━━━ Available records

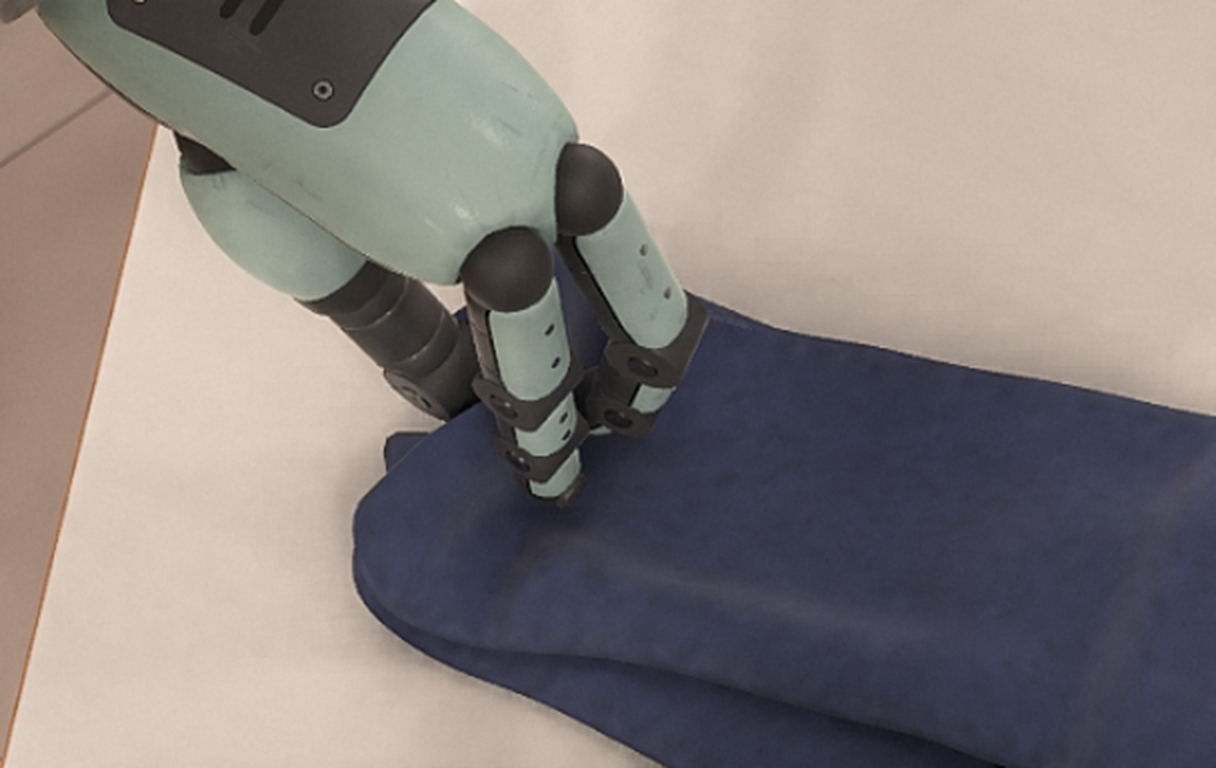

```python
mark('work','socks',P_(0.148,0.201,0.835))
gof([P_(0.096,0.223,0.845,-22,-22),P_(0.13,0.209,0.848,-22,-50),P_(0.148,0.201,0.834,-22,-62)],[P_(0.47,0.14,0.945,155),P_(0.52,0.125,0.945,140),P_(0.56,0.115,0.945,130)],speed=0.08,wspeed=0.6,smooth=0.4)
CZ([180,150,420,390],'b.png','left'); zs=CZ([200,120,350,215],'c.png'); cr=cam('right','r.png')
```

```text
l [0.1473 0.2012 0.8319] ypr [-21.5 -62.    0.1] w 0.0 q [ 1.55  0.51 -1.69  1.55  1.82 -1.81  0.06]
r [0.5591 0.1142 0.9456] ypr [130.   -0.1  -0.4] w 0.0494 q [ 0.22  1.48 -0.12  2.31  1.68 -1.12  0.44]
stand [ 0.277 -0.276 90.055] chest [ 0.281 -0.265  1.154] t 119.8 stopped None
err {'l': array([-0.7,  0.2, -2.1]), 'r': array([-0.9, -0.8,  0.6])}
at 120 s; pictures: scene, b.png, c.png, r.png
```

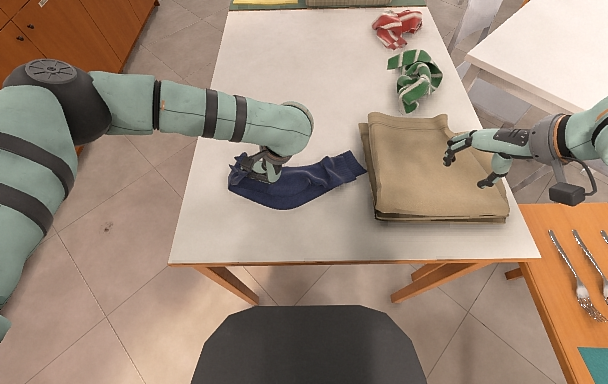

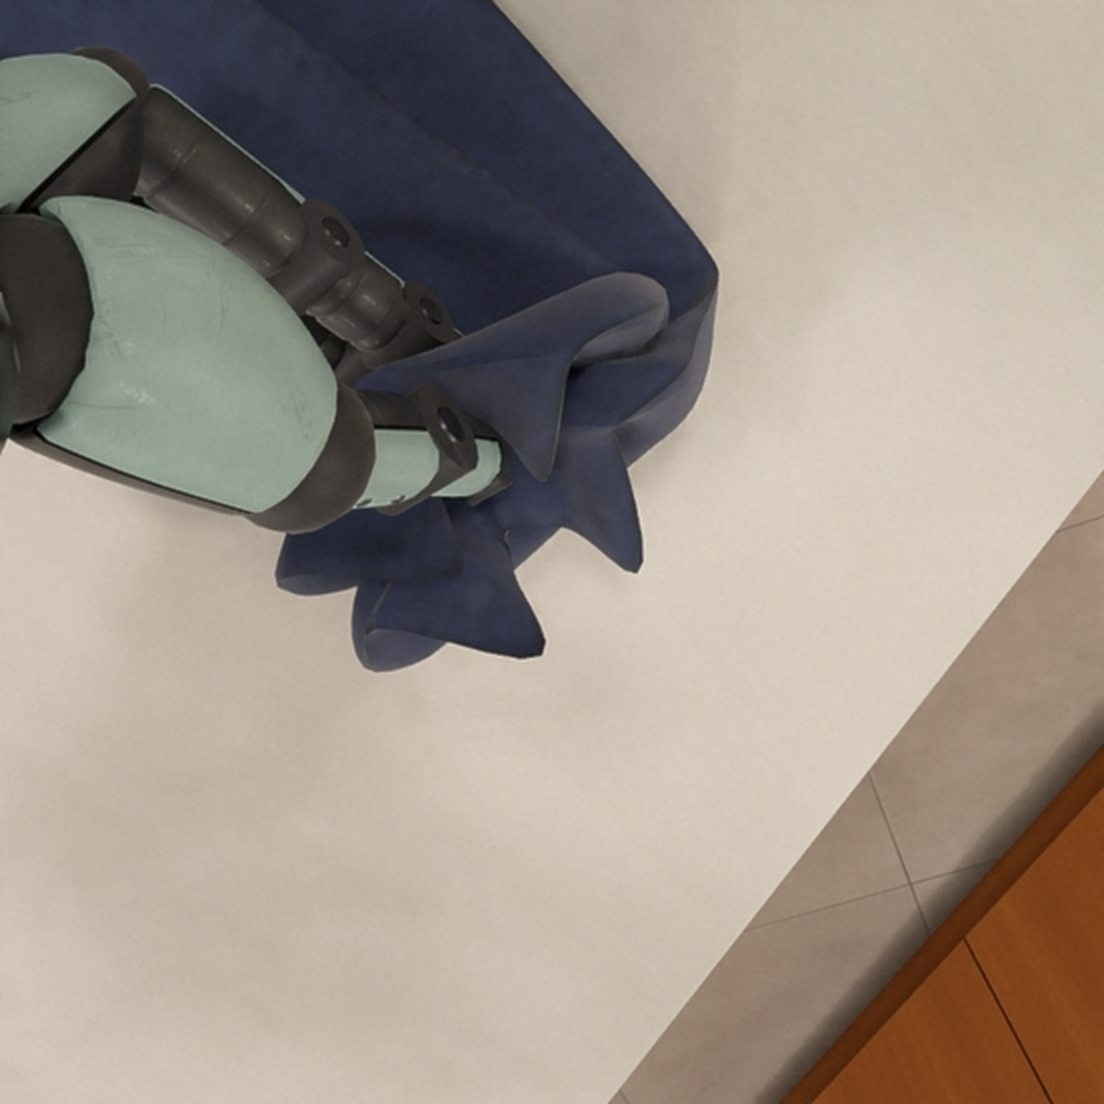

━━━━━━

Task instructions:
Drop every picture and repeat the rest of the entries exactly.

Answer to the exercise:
```python
mark('work','socks',P_(0.148,0.201,0.835))
gof([P_(0.096,0.223,0.845,-22,-22),P_(0.13,0.209,0.848,-22,-50),P_(0.148,0.201,0.834,-22,-62)],[P_(0.47,0.14,0.945,155),P_(0.52,0.125,0.945,140),P_(0.56,0.115,0.945,130)],speed=0.08,wspeed=0.6,smooth=0.4)
CZ([180,150,420,390],'b.png','left'); zs=CZ([200,120,350,215],'c.png'); cr=cam('right','r.png')
```

```text
l [0.1473 0.2012 0.8319] ypr [-21.5 -62.    0.1] w 0.0 q [ 1.55  0.51 -1.69  1.55  1.82 -1.81  0.06]
r [0.5591 0.1142 0.9456] ypr [130.   -0.1  -0.4] w 0.0494 q [ 0.22  1.48 -0.12  2.31  1.68 -1.12  0.44]
stand [ 0.277 -0.276 90.055] chest [ 0.281 -0.265  1.154] t 119.8 stopped None
err {'l': array([-0.7,  0.2, -2.1]), 'r': array([-0.9, -0.8,  0.6])}
at 120 s; pictures: scene, b.png, c.png, r.png
```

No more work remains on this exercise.